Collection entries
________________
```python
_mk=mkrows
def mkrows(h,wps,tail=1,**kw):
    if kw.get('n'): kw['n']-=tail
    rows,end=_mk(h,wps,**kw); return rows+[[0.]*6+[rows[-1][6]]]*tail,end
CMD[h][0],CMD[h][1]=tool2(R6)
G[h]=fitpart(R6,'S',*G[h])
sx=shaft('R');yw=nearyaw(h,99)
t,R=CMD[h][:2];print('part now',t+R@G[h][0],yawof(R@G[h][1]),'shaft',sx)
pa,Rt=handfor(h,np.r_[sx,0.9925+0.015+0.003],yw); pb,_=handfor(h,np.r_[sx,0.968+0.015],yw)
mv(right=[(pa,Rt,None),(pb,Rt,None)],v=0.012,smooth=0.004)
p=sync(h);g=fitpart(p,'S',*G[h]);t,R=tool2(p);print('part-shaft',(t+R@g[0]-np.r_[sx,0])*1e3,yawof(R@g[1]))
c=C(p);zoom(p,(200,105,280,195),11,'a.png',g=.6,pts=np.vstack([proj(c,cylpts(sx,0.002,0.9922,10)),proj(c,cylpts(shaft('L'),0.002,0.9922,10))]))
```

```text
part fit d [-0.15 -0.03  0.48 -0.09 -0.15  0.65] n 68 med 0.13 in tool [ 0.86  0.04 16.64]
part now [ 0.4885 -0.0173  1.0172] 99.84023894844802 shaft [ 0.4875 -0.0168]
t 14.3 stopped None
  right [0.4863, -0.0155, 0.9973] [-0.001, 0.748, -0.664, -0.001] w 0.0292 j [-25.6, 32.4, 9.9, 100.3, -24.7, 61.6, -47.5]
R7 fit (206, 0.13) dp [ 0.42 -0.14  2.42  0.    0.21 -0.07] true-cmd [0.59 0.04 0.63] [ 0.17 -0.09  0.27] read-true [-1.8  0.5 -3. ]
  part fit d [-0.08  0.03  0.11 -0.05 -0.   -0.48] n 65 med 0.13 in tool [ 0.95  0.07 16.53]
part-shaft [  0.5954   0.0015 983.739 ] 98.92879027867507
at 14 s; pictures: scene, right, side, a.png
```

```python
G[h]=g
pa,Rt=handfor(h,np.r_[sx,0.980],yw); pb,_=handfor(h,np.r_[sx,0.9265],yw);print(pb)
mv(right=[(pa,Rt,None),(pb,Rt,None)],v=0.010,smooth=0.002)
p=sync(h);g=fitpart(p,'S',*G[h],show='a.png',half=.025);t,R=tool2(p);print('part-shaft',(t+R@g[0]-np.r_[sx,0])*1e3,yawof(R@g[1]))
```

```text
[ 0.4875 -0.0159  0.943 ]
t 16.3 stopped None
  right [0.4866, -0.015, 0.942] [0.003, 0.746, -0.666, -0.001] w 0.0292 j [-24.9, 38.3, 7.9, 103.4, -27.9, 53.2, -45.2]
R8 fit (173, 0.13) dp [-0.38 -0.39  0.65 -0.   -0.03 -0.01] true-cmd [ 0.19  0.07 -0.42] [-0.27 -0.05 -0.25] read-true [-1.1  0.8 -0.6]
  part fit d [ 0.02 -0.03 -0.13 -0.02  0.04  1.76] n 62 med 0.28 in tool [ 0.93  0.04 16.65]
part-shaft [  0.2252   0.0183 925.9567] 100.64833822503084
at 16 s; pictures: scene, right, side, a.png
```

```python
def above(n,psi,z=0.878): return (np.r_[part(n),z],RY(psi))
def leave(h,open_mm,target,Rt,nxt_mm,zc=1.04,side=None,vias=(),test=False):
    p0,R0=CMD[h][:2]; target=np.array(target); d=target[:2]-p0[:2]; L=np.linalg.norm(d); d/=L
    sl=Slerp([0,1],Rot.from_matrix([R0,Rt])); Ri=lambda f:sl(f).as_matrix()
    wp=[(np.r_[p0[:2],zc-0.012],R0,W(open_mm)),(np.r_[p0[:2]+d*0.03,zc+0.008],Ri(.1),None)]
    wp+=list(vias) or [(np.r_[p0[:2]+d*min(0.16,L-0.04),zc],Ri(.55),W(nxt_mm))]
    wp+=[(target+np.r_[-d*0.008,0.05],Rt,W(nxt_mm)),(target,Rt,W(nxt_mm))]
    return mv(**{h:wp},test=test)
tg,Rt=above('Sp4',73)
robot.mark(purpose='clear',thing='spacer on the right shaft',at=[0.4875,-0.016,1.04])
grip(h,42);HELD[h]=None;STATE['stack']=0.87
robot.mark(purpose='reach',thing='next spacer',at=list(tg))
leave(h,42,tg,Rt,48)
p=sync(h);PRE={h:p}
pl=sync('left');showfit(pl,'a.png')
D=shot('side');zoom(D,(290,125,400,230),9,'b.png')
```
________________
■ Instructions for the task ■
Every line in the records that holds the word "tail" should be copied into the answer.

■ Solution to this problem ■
def mkrows(h,wps,tail=1,**kw):
    if kw.get('n'): kw['n']-=tail
    rows,end=_mk(h,wps,**kw); return rows+[[0.]*6+[rows[-1][6]]]*tail,end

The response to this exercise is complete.